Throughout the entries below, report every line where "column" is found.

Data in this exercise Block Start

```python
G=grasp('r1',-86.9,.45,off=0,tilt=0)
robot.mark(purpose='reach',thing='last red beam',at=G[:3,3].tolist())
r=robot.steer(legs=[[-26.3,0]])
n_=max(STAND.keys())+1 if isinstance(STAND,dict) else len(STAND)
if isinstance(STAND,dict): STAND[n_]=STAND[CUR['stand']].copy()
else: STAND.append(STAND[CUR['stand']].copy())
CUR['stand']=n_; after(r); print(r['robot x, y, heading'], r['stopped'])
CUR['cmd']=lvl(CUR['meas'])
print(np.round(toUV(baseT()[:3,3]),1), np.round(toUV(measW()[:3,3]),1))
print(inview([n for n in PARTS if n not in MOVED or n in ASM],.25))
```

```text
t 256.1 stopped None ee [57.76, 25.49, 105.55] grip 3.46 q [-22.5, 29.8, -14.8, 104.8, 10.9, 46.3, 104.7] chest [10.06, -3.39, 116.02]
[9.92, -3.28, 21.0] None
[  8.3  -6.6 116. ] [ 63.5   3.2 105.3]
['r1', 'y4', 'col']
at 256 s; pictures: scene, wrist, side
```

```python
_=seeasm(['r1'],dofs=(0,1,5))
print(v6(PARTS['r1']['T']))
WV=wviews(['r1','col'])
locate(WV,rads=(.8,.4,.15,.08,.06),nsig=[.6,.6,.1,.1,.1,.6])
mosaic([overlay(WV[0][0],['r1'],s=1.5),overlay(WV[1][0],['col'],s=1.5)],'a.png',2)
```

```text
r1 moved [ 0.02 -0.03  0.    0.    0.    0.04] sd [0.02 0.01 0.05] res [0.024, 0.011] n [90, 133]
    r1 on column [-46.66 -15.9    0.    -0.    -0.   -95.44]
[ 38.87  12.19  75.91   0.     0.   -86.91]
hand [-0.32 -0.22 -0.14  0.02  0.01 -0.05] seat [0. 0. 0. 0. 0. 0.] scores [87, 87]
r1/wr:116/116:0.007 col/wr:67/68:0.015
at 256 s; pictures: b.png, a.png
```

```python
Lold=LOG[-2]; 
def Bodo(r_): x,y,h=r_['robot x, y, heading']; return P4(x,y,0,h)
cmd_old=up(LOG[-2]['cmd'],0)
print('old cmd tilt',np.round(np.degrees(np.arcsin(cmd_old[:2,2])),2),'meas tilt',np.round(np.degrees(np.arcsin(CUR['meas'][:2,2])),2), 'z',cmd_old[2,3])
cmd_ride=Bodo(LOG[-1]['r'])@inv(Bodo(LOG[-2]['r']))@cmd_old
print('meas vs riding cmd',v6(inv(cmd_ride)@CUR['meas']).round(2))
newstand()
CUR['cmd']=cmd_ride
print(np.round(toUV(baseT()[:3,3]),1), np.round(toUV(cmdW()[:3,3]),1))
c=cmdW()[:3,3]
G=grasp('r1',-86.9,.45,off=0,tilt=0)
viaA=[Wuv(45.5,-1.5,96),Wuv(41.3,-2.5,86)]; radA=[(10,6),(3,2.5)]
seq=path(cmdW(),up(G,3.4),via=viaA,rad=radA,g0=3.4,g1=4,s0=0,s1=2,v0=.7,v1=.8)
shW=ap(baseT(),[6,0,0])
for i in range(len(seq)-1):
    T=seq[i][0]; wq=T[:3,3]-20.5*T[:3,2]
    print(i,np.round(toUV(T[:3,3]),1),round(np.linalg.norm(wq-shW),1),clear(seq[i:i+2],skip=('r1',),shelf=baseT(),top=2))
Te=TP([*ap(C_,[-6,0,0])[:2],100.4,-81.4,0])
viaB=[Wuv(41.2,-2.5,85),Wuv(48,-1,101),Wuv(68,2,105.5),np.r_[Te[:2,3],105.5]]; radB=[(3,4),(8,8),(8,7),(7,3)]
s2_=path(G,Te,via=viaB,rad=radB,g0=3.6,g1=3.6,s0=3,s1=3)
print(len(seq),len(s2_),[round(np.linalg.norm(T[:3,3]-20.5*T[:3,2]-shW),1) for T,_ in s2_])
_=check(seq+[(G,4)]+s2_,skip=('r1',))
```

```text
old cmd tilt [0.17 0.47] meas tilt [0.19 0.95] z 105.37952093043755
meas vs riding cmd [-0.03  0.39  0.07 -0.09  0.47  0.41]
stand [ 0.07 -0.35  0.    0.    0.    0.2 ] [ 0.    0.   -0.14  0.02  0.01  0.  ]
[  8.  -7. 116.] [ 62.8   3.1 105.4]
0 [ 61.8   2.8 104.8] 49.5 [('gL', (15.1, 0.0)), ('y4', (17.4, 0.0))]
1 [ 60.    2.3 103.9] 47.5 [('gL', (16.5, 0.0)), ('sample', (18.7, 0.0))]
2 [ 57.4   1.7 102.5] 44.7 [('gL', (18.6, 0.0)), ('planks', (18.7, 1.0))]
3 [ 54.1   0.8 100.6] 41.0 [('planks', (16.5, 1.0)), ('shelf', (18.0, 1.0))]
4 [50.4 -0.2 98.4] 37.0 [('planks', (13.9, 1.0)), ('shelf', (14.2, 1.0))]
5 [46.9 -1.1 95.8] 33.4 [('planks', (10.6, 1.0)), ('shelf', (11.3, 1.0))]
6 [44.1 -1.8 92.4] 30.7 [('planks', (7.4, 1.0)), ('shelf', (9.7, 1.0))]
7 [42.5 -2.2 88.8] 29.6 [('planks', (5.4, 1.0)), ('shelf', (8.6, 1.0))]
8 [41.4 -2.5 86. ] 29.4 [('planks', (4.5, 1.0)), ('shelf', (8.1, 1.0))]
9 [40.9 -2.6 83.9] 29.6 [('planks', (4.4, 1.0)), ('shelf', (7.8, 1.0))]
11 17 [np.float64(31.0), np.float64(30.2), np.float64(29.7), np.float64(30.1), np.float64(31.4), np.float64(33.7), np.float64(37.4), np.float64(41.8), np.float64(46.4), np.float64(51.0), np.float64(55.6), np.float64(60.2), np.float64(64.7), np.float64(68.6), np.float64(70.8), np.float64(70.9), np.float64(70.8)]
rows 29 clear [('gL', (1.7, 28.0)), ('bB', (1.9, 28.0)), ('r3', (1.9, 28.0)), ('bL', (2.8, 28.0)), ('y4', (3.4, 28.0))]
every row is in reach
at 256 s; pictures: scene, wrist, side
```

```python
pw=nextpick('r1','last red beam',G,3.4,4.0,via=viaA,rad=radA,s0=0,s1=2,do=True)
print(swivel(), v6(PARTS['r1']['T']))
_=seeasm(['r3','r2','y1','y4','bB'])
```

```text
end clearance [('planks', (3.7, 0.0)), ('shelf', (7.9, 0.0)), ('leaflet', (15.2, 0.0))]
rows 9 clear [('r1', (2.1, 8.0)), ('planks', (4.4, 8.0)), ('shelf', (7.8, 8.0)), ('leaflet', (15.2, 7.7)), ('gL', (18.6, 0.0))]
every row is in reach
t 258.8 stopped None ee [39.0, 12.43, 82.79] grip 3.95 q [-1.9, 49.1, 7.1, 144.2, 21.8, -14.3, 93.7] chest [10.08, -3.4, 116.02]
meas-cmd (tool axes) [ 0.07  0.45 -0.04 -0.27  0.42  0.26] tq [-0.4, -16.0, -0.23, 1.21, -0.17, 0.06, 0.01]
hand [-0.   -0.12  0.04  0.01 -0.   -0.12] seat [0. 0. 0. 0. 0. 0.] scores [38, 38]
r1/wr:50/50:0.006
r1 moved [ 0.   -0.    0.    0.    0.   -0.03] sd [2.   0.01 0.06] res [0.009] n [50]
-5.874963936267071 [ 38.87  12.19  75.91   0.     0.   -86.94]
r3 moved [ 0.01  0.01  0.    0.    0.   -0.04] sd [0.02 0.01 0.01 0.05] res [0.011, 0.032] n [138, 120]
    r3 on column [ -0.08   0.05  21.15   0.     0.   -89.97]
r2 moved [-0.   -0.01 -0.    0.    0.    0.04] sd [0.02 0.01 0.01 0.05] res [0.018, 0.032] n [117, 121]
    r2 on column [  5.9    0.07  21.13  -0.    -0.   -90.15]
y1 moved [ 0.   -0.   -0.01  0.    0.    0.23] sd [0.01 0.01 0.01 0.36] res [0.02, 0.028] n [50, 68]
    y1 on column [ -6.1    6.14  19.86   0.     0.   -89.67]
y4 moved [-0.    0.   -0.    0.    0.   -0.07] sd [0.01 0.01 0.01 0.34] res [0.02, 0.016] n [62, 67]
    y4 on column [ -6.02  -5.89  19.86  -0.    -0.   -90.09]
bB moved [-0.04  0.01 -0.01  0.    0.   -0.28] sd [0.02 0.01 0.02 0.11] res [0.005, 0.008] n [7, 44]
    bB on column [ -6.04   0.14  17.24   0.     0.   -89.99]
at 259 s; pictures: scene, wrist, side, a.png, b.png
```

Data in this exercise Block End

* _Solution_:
    r1 on column [-46.66 -15.9    0.    -0.    -0.   -95.44]
    r3 on column [ -0.08   0.05  21.15   0.     0.   -89.97]
    r2 on column [  5.9    0.07  21.13  -0.    -0.   -90.15]
    y1 on column [ -6.1    6.14  19.86   0.     0.   -89.67]
    y4 on column [ -6.02  -5.89  19.86  -0.    -0.   -90.09]
    bB on column [ -6.04   0.14  17.24   0.     0.   -89.99]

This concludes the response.